Extrait du livre de Jean Raspail : Le Roi au-delà de la mer – Albin Michel, 01-2000
Au milieu d’une foule surexcitée qui encourageait de la voix et du geste les terrassiers, on commença à creuser aux abords immédiats de la basilique deux fosses carrées. La première était destinée à recevoir les ossements des Bourbons, la seconde ceux des Valois et des Capétiens directs, ainsi que les restes des rois des deux premières races, si l’on en retrouvait quelque chose. Puis l’on enfonça au bélier les portes de la crypte où s’alignaient les tombes royales sur plusieurs niveaux de profondeur.
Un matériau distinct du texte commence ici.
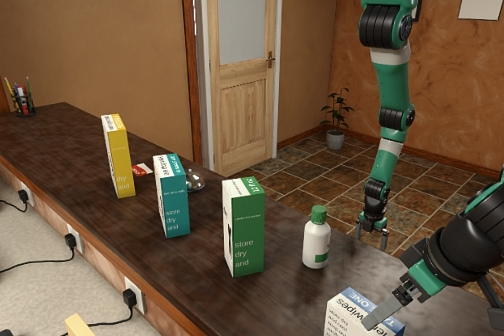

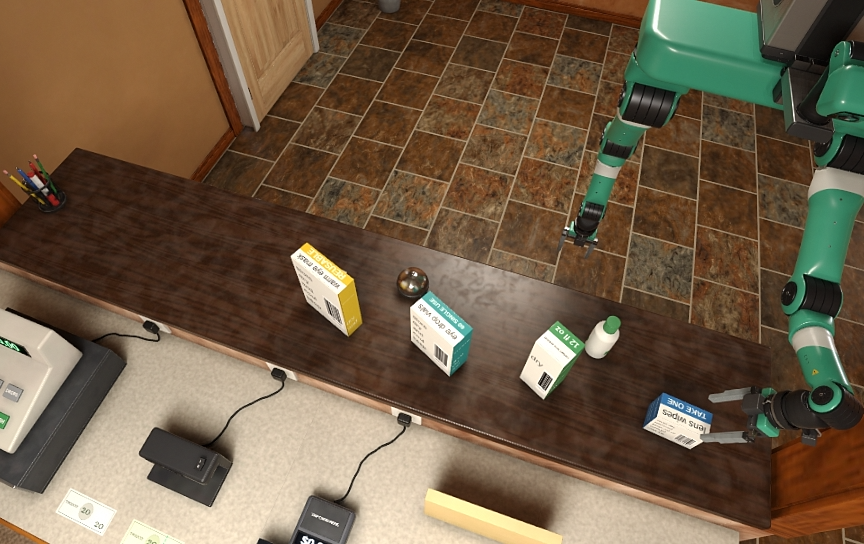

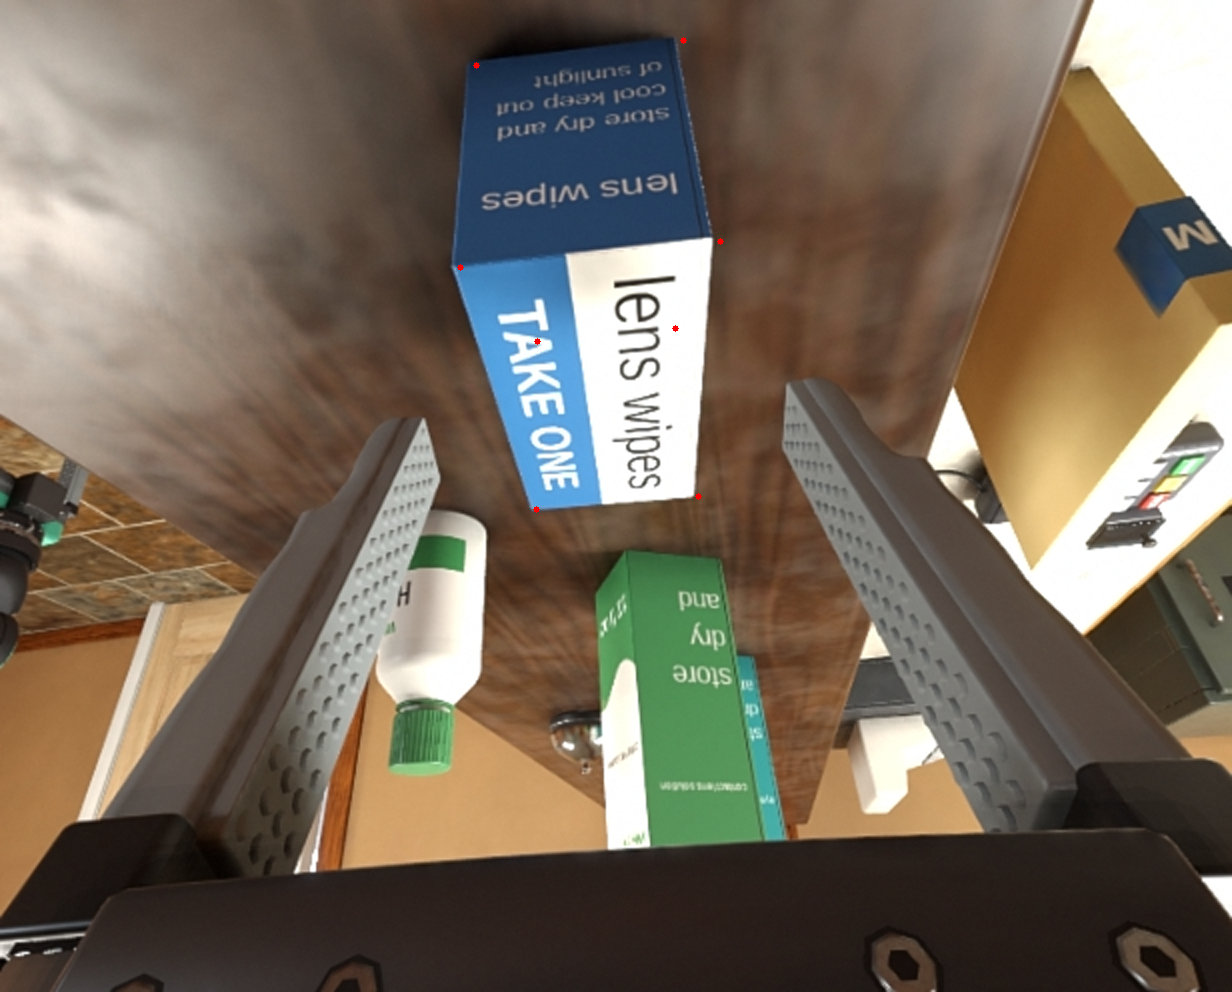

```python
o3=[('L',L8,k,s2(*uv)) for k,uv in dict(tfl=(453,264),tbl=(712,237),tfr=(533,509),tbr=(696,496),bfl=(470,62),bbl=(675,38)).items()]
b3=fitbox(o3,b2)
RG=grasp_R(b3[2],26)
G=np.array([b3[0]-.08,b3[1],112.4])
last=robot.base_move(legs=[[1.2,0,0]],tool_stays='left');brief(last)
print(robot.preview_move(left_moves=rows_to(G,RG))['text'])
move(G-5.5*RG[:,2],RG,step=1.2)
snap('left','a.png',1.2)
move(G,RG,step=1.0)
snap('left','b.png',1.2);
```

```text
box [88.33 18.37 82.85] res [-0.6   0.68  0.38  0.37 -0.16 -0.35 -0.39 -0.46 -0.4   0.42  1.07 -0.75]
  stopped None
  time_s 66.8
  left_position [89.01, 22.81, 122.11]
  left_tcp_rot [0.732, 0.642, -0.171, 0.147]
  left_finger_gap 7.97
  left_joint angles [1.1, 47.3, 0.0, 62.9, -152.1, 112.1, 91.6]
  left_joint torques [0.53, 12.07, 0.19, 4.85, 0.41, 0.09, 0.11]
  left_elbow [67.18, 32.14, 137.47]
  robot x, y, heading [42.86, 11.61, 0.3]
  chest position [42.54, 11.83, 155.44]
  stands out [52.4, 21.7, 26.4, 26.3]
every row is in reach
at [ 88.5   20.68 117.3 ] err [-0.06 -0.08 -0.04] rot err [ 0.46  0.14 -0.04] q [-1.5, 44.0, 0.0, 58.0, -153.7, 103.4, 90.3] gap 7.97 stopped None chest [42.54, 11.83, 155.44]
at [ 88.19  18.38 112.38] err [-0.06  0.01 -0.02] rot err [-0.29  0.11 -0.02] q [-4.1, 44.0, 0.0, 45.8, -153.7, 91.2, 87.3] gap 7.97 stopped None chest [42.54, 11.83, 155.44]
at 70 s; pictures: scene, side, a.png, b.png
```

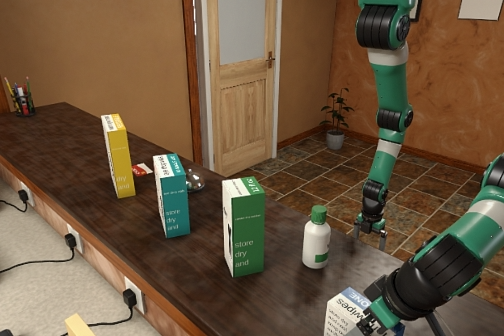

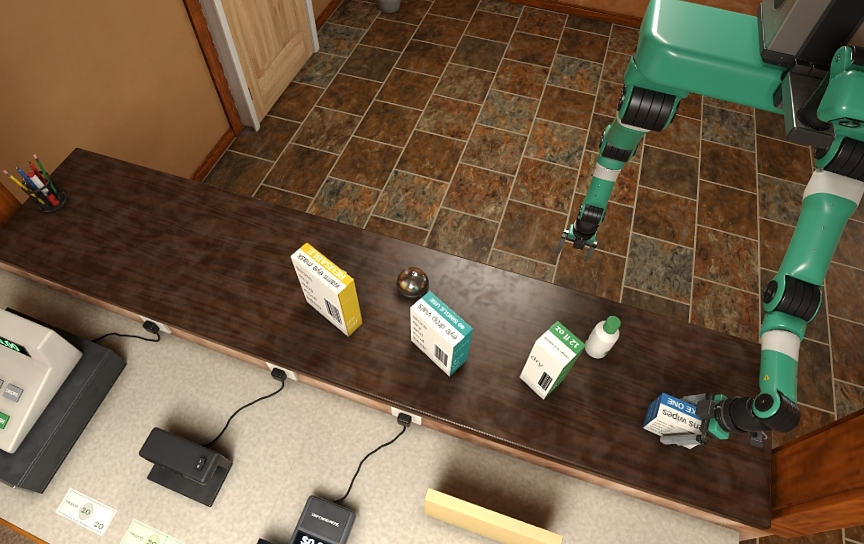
Le premier «tyran» forcé dans son repos éternel fut le bon roi Henri IV. Lorsqu’on eut fait sauter le couvercle de son cercueil, son corps apparut presque intact. Dans l’air raréfié de la crypte, il répandait une forte exhalaison d’aromates. Ce roi-là sentait bon. Ce ne fut pas le cas des autres. Son visage était admirablement conservé, la barbe presque blanche, les traits à peine altérés. Le cadavre fut ainsi dressé, comme un mannequin, et adossé à un pilier. La foule qui l’entourait, impressionnée, suspendit un instant sa haine. Allait-elle tomber à genoux, en témoignage d’ancien respect ? Mais la loi qui régit les masses humaines ne souffre pas d’exception : c’est toujours le plus vil qui l’emporte. Se poussant au premier rang, un courageux sectionnaire tira son sabre et coupa ras une mèche de barbe dont il se fit une moustache postiche sous les rires et les applaudissements. Puis ce fut le tour d’une mégère qui gifla le roi à toute volée, si fort que son corps tomba à terre. Après des heures d’outrages et d’insultes, réduit à l’état qu’on peut imaginer, il fut balancé sans ménagements, le premier, dans la fosse des Bourbons.